Oak Harbor to grow by 40 homes

A large residential development near the Whidbey Golf and Country Club received its final go ahead this week when the Oak Harbor City Council approved the project’s final plat.

A large residential development near the Whidbey Golf and Country Club received its final go ahead this week when the Oak Harbor City Council approved the project’s final plat.

Known as Division 4, the 40-home neighborhood is located off SW Ft. Nugent Avenue and is the just one phase of the larger 180-home residential development, Fairway Point. The council’s decision was the last bit of red tape Burlington-based Landed Gentry Homes and Communities needed to clear before it could begin applying for building permits.

City Senior Planner Cac Kamac said the project is not overly large for residential developments in the city over the past 10 years Redwing, Fireside, and Cherry Hill each yielded between 111 and 226 homes ‚ but it’s by no means small. If each single family home is occupied by an average of 2.5 people, as many as 450 people will live in the fully developed community.

The entire project received preliminary approval in 2006, and phases one and two, including about 100 homes, have been completed over the past four years. According Landed Gentry President Brian Gentry, phase four would have gone before the council nearly a year ago but was stalled due to the economy.

Gentry said he is hoping phase three, also a 40-home development, will be ready for final plat approval within two years but it also depends on the economy.

“It all depends on the market,” he said.

Landed Gentry, which is acting as the developer, builder, and seller for the project, built the homes to appeal to a wide demographic, from active military to retirees. They range in price from about $250,000 to $450,000, Gentry said.

Once all the homes are built and occupied, that could translate into hefty revenues for the city. Using the 2010 tax rate of $2.04 per $1,000 of assessed value, if all the homes in the development were valued at just $250,000 the city would receive up to $91,800 a year. If all the homes were valued at $350,000, that number would increase to $128,520 a year.

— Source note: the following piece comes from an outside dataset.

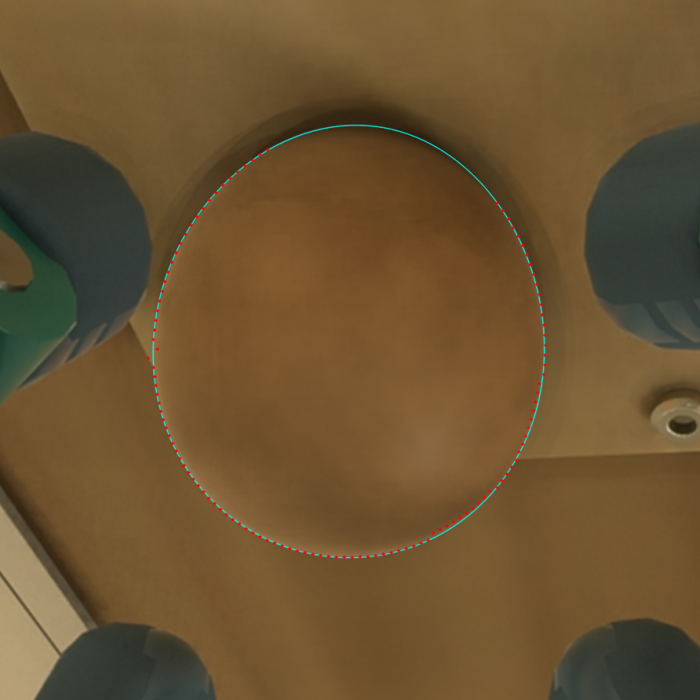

City Finance Director Doug Merriman said it’s not as good as it sounds, however. While all cities get revenue from new development in the form of fees and future property taxes, it is widely debated whether they equal the cost of infrastructure and other city services. It may also be inaccurate to assume the new community would benefit local businesses and bolster sales tax revenue as they don’t always translate to new or more city residents.

According to Merriman, some people may just be moving from one house to another and homes can be left vacant or even rented out to temporary city residents. Although these issues have been widely studied the results are alway inconclusive, and that makes the true economic impact of growth on municipalities nearly impossible to discern.

“That’s one of the big mysteries of development,” Merriman said.